Phase two of the project - a two-story administrative building constructed on the footprint of the former Drop-In Center - opened this summer. It consolidates a number of Groundworks' programs and administrative offices with the Representative Payee Program, which provides services and counseling to help keep clients in good financial standing, as well as case management to help people find services, employment, and medical resources.

Two rooms in the new space are also home to the Healthworks program, a collaboration seven years in the making with Brattleboro Memorial Hospital, the Brattleboro Retreat, and Health Care & Rehabilitation Services (HCRS). Groundworks is preparing to launch Healthworks ACT - a system of on-site providers with round-the-clock staffing to deliver health care services.

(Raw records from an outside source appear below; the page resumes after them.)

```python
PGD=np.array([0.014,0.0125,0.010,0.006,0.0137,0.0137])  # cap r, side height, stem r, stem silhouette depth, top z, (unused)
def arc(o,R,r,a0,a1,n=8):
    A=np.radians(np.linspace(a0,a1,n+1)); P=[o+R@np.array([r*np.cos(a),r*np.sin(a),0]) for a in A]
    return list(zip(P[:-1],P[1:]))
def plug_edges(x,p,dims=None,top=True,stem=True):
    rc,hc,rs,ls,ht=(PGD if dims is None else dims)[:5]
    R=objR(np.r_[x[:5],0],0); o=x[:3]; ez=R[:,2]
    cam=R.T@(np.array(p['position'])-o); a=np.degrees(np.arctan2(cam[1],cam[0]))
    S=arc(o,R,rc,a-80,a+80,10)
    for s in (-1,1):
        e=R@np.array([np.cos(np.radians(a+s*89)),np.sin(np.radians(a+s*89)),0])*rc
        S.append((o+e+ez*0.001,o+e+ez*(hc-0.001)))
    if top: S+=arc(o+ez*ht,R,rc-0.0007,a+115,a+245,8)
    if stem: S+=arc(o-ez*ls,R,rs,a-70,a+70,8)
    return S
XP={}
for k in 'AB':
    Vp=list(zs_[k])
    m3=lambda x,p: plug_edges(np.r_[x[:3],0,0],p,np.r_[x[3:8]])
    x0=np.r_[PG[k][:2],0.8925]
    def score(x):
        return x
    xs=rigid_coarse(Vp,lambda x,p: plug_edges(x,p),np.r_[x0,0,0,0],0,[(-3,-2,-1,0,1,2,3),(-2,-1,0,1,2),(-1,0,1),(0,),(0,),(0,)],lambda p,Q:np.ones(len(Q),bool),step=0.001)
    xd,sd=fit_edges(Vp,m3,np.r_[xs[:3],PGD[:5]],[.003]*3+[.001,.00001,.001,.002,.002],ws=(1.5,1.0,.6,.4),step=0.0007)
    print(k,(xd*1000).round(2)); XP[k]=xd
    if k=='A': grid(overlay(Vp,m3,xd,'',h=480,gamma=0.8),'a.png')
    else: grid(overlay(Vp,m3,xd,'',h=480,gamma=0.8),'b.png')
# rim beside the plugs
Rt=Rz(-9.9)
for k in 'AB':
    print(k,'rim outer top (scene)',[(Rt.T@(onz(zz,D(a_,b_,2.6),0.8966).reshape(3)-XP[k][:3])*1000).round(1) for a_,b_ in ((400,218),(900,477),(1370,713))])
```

Public funding for this $3.6 million project came through the Vermont Community Development Program, the Vermont Housing and Conservation Board, the Town of Brattleboro, and the USDA's Rural Development Community Facilities Grant Program.

Private funding included grants from the Thomas Thompson Trust, Jane's Trust, Green Mountain Power, and Efficiency Vermont, as well as nearly $1.6 million from individual donors through a capital campaign.

Thanks to the support, Davis said Groundworks is closer to achieving their ultimate goal of ensuring “everyone in our community has enough - food, shelter, housing, meaningful work, adequate health care, transportation, and connection to community.”